Bush was out on the South Lawn of the White House this morning, cheerfully blowing the whistle to start the annual Easter Egg Roll and getting a hug from the Easter Bunny.
Meanwhile, it fell to press secretary Dana Perino to assure the country that Bush cared about all the lives his war has cost. "President Bush believes that every life is precious, and he spends time every day thinking about those who've lost their lives on the battlefield," Perino said in this morning's gaggle, via Ben Feller of the Associated Press.
"The president has said the hardest thing a commander in chief will do is send young men and women into combat, and he's grieved for every lost American life, from the very first several years ago to those lost today," Perino said. "He bears the responsibility for the decisions that he made. He also bears the responsibility to continue to focus on succeeding."
But what's particularly depressing about the death toll in Iraq is that there's no end in sight.
Sholnn Freeman writes in The Washington Post: "A roadside bomb killed four U.S. soldiers on patrol in southern Baghdad late Sunday, the military said in a statement Monday, taking the overall U.S. death toll in the five-year Iraq war to at least 4,000. Earlier, mortar and rocket attacks pounded the Green Zone, the heavily fortified U.S.-Iraqi military and government complex, on a day when more than 60 people were killed in violence across the country."

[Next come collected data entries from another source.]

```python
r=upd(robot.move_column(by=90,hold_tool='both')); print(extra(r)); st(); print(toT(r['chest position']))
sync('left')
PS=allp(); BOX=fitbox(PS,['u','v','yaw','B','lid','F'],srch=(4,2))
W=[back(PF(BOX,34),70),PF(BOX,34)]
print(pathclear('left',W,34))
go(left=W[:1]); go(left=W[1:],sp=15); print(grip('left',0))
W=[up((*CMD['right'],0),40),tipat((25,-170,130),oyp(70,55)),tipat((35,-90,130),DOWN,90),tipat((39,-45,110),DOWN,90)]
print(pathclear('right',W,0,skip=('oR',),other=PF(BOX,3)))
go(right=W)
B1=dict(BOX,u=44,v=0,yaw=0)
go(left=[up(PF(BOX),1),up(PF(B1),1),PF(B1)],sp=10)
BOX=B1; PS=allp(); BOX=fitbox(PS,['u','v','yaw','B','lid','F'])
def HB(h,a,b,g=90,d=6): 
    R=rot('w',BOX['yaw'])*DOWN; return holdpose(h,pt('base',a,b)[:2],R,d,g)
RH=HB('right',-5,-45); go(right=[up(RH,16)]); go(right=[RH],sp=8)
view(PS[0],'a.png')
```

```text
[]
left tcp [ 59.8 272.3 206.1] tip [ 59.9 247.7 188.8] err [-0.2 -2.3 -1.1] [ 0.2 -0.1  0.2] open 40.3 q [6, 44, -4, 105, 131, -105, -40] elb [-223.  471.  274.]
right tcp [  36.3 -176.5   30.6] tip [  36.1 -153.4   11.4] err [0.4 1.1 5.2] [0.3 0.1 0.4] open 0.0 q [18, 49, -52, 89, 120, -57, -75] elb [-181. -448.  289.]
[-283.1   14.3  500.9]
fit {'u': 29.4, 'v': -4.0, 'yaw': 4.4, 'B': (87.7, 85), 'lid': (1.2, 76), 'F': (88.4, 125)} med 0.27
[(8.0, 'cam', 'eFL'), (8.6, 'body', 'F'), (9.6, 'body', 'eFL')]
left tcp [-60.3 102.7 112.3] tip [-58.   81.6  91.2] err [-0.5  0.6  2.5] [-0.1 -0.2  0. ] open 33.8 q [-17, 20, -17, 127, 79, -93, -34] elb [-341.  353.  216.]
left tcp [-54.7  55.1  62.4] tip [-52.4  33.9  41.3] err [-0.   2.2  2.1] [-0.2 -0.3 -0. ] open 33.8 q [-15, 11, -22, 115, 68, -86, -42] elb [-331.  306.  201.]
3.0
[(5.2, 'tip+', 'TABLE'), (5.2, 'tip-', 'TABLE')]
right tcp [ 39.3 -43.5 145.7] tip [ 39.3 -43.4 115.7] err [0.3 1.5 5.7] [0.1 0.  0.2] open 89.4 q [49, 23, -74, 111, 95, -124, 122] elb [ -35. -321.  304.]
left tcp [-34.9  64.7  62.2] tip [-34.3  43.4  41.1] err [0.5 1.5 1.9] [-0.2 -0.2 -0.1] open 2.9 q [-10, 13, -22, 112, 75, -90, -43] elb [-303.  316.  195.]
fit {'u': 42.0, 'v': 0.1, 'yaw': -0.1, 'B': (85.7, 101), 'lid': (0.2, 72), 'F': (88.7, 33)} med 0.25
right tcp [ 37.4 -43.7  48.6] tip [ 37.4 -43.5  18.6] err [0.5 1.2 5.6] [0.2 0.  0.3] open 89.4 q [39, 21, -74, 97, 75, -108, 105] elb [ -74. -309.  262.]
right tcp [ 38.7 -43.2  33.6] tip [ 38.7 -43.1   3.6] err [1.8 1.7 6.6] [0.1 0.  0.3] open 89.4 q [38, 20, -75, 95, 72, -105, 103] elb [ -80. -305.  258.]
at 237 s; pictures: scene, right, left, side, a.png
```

AFP reports that "97 percent of the deaths occurred after US President George W. Bush announced the end of 'major combat' in Iraq on May 1, 2003, as the military became caught between a raging anti-American insurgency and brutal sectarian strife unleashed since the toppling of Saddam."
Here's CNN Iraq correspondent Michael Ware responding to the news last night: "You cannot help but take a moment to pause and to reflect. I'm sure soldiers and commanders throughout the nation will be taking that moment as well. 4,000 American deaths now in this war that continues to grind away where there seems to be so little insight that suggest it's coming to an end at any time soon.
"That, perhaps, is the darkest reflection of all. 4,000 deaths and very little so far has changed. . . .
"[T]here's still nothing to say that anything is getting any better in a real sense; that the fundamental building blocks of this war have been changed. And to now have the 4,000 American deaths really is a chilling moment."
Of course, it's been even more terrible for the Iraqis. Ware continued: "[N]o one can give you a figure of the number of Iraqi souls that have been lost in the five years so far of this conflict. But it's exponentially greater than two or three or even ten times this terrible number of American casualties. We're talking about -- on conservative estimates between 80 thousand to 100,000 Iraqis have lost their lives.
"And that's not to mention more than 4 million Iraqis are displaced from their homes. . . . And the entire social fabric of this country has been torn asunder with a legacy of this war that it's now divided along sectarian lines, Sunni versus Shiite, when it never was before. Not even under Saddam. So the impact and the toll that this conflict has taken on these countries is almost immeasurable."